Dans sa thèse, Céline Simmonet-Toussaint, psychologue clinicienne, montre que la consommation de vin chez les jeunes est directement liée à la sphère familiale, contrairement à d'autres boissons comme la bière ou les spiritueux qu'ils découvrent ou consomment davantage avec leurs amis. La chercheuse confirme aussi que le discours sur le vin est bien souvent associé à la figure paternelle. Mais si la première approche s'opère souvent dans le cadre familial, en grandissant, l'amateur découvre le vin par bien d'autres moyens. Une étude commandée par le site ventealapropriete.com, réalisée par l'Ifop à la mi-novembre 2013, fait le point. En premier lieu, cette découverte s'effectue « en goûtant des vins locaux lors des vacances » pour 49 % des réponses, puis « lors d'un déjeuner ou d'un dîner » (44 %) ou « en se rendant dans un hypermarché ou supermarché » (36 %), « en suivant les conseils de son entourage » (34 %), « lors des repas de fêtes » (33 %), en « se rendant à une foire ou à un salon » (30 %), « en suivant les conseils d'un caviste » (29 %), « en suivant les conseils des médias et revues spécialisées » (8 %), sur « un site internet de vente de vin » (4 %) et en participant à « un cours d'oenologie » (2 %).

INITIER UN NÉOPHYTE

Commencez par lui proposer des vins flatteurs, gourmands, voire sucrés pour apprivoiser son palais. Mieux vaut débuter avec un liquoreux, un blanc sec ou un rosé plutôt qu'avec un rouge tannique.

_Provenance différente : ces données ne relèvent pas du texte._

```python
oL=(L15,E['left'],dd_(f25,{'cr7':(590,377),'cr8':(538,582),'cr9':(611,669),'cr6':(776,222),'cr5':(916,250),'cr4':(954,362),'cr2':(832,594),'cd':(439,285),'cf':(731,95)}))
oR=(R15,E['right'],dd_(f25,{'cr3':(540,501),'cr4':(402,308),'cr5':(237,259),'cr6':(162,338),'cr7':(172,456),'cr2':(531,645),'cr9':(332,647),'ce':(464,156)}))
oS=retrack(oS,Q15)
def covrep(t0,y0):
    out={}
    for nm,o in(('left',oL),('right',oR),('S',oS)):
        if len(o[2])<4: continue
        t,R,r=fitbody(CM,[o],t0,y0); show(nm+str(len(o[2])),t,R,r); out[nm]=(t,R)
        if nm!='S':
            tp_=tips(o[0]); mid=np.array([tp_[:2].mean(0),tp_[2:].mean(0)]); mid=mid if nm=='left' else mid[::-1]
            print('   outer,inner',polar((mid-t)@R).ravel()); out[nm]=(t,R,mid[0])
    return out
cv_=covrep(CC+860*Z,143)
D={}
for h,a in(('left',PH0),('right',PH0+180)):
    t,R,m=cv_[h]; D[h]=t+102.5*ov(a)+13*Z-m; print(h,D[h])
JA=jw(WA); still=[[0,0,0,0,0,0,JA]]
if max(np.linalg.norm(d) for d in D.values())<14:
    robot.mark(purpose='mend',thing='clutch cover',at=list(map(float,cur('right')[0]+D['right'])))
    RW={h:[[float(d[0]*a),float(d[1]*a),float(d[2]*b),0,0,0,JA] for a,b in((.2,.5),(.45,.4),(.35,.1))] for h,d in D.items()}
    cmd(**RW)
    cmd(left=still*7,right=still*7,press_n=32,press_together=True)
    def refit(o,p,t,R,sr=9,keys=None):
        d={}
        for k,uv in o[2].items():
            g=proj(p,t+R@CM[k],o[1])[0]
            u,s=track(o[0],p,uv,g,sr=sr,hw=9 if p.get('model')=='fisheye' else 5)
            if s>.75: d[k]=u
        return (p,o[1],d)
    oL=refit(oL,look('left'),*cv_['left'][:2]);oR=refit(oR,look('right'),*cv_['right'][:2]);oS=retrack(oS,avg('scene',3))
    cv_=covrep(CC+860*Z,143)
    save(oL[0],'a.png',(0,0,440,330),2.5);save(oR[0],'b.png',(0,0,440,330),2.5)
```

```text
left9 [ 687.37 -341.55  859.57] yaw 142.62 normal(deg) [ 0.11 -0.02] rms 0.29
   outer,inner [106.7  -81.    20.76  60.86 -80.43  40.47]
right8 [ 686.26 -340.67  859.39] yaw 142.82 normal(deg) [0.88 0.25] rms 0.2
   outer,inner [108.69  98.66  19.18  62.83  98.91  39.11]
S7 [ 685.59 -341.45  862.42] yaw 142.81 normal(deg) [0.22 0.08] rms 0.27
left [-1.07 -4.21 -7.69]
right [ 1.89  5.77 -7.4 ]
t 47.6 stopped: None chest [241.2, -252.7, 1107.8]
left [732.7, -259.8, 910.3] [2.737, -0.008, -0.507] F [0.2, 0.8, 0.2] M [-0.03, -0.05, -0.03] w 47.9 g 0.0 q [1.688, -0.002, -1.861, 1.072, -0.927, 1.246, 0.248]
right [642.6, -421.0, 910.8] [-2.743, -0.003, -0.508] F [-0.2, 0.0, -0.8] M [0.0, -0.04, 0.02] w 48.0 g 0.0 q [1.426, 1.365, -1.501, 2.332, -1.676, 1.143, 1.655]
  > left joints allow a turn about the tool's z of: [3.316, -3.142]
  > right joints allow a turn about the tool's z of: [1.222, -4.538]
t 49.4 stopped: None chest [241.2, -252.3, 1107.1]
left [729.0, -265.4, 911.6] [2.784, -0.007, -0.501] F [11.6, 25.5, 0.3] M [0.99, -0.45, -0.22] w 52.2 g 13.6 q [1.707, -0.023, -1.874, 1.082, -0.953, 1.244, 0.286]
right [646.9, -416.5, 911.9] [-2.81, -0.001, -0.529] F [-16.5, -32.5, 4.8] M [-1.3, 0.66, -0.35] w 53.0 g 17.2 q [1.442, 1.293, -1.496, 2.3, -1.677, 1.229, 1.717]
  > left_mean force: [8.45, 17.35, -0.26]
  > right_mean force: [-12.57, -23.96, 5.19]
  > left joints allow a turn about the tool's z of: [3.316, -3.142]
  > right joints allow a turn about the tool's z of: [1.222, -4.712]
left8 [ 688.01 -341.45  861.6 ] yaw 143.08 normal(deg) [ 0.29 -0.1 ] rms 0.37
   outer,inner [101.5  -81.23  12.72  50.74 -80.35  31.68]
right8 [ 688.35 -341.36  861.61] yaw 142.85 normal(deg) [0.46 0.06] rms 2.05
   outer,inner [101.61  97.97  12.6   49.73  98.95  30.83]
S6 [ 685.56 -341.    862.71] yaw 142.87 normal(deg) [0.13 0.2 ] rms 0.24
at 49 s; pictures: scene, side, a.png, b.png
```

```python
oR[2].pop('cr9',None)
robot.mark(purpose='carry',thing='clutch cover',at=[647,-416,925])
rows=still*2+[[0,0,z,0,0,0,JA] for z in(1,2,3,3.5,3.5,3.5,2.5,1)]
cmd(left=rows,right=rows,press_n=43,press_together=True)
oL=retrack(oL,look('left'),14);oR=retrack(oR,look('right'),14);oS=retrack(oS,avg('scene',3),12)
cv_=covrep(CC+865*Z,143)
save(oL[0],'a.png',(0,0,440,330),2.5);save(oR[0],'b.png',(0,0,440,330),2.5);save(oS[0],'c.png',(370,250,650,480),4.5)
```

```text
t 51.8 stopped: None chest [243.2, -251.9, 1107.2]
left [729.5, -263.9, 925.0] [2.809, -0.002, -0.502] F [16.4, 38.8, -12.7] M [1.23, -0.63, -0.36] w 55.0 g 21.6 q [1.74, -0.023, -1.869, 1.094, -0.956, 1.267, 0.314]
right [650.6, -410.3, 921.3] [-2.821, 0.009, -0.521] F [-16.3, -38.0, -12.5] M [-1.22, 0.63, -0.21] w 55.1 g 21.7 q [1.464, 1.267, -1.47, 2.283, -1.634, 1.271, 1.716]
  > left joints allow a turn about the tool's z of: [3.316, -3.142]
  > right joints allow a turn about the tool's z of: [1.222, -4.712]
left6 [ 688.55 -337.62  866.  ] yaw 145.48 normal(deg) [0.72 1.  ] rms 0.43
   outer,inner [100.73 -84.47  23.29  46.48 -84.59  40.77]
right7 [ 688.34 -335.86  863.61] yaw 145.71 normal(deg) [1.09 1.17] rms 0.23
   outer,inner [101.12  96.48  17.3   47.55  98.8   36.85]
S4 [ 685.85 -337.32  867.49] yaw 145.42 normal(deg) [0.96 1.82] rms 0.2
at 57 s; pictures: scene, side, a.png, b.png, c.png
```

Expliquez les grandes lignes de la dégustation : d'abord par les yeux, puis le nez et enfin la bouche.

Mettez votre « élève » à l'aise pour qu'il ose prendre la parole et parler de ses sensations.

Adaptez votre discours au niveau de connaissance de votre interlocuteur.

Ne vous formalisez pas des questions posées. Comme disait Albert Einstein : « Il n'y a pas de question idiote, il n'y a que des réponses idiotes. »

Rappelez les conseils de modération.